Perjalanan bangsa ini, kata dia, penuh perjuangan, mulai tumbuh dan dicabik kolonialisme hingga merdeka dan hadirnya Pancasila. Sebuah gagasan luar biasa dari para pemimpin terbesar bangsa Indonesia, setelah melalui berbagai penyempurnaan.
Dekrit Presiden 5 Juli 1959 yang dikeluarkan presiden Soekarno menyatakan kembali ke UUD 1945. Tidak hanya itu, Bung Karno juga menyatakan bahwa Piagam Jakarta menjiwai UUD 1945 dan merupakan suatu rangkaian satu kesatuan.

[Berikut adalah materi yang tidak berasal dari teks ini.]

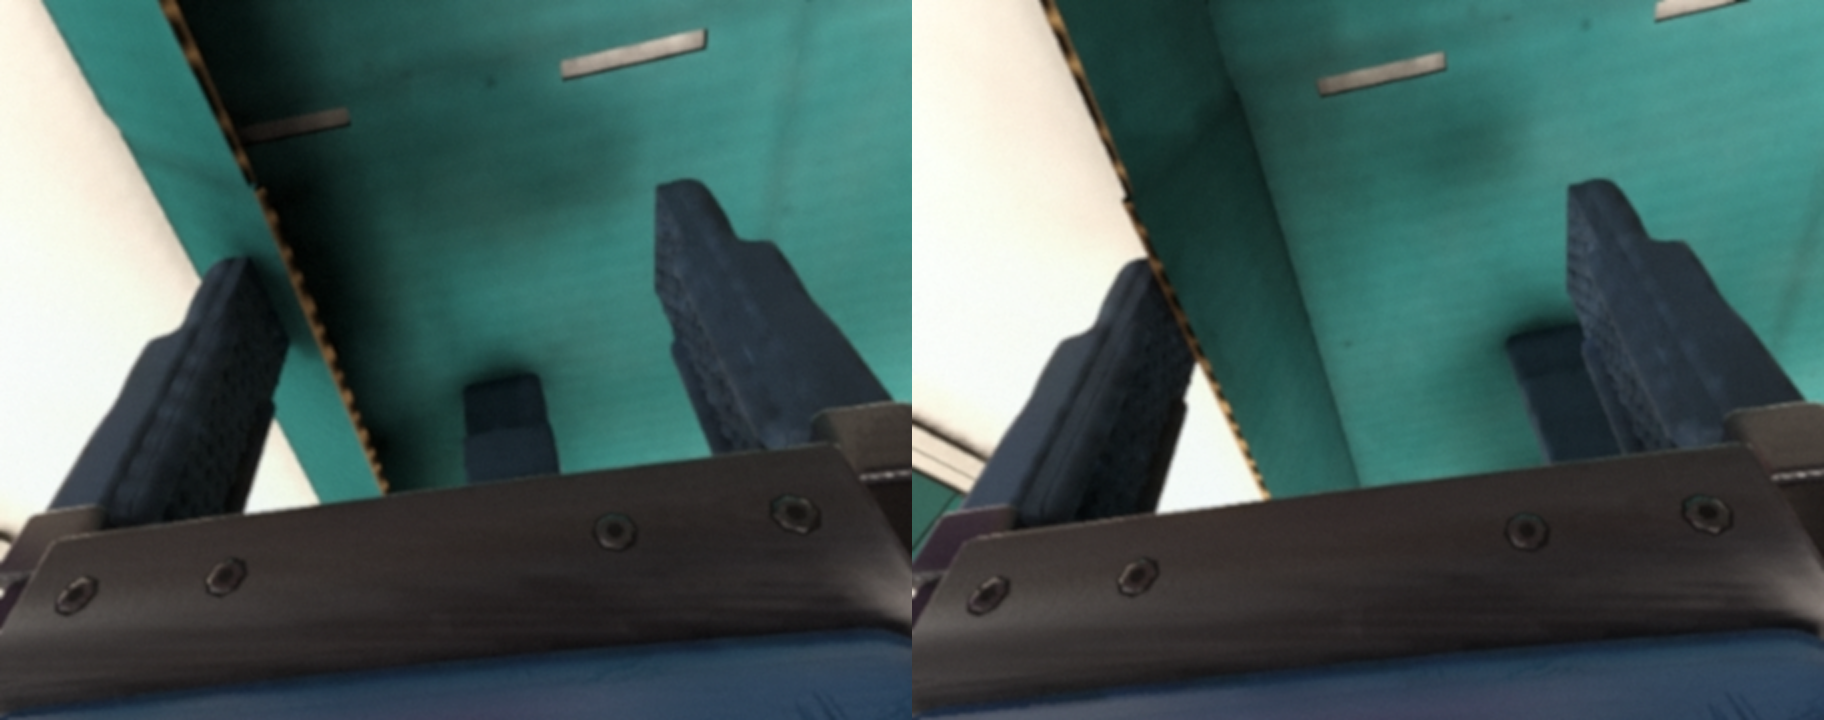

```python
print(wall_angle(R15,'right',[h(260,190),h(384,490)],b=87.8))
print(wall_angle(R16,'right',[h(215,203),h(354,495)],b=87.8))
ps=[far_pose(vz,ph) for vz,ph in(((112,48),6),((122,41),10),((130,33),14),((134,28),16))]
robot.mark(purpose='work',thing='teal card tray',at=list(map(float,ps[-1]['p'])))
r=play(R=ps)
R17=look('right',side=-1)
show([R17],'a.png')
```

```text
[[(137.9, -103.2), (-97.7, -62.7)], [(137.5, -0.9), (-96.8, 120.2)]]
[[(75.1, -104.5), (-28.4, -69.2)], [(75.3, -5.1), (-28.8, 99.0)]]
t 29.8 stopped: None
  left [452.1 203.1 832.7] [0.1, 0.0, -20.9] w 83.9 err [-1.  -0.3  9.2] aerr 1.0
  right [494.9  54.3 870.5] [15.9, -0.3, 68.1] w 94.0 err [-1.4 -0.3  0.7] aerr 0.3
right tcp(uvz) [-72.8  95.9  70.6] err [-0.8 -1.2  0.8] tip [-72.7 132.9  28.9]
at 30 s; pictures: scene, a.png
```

"Sejak saat itu, kita sebagai negara tak pernah mengutak-atik lagi tentang ideologi negara, falsafah negara, maupun ideologi negara Pancasila," ujar Ketua MPR.
"Kami percaya Pancasila dan UUD 1945 bukan palugada terhadap pihak yg tidak satu pandangan, tidak satu barisan dalam berindonesia," katanya menambahkan.

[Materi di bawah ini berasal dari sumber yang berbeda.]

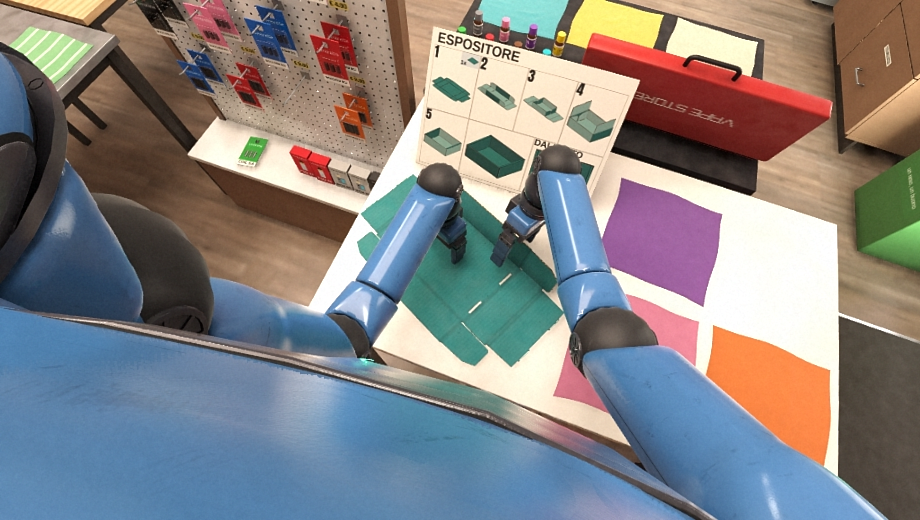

Sejak saat itulah, Pancasila & UUD 1945 adalah muara bersama dari beragam mata air. Selain itu, menurutnya para pendiri bangsa ini, telah menunjukkan teladan yang baik dalam berpolitik dan demokrasi.
Kisah persabatan Kasimo dan Natsir yang bersepeda bersama setelah debat sengit di parlemen. Dan juga persahabatan Bung Karno dan Bung Hatta yang tetap hangat meski mereka berbeda pandangan tentang demokrasi.
Persahabatan TB Simatupang bersama Kasman dan Prawoto, bergerilya bersama hadapi agresi Belanda. Dan juga kisah Buya Hamka yang bergegas untuk mengimami solat jenazah Bung Karno, kendati telah dipenjarakan tanpa proses peradilan.
Ia menyadari saat ini bangsa Indoneaia sedang dihadapkan pada kondisi memprihatinkan. Ini akibat abai pada keteladanan para Bapak Bangsa tersebut.
"Kita kurang empati pada sesama anak-anak Bangsa. Selalu menganggap diri yang paling benar," kata Zulkifli.
Padahal, para Bapak Bangsa sudah contohkan perbedaan pendapat tak membuat hubungan pribadi merenggang. Karena itu kalau ada yang mengklaim sebagai Pancasilais dan menuduh yang lain tidak Pancasilais, menurut dia orang tersebut harus belajar lagi tentang sejarah Pancasila.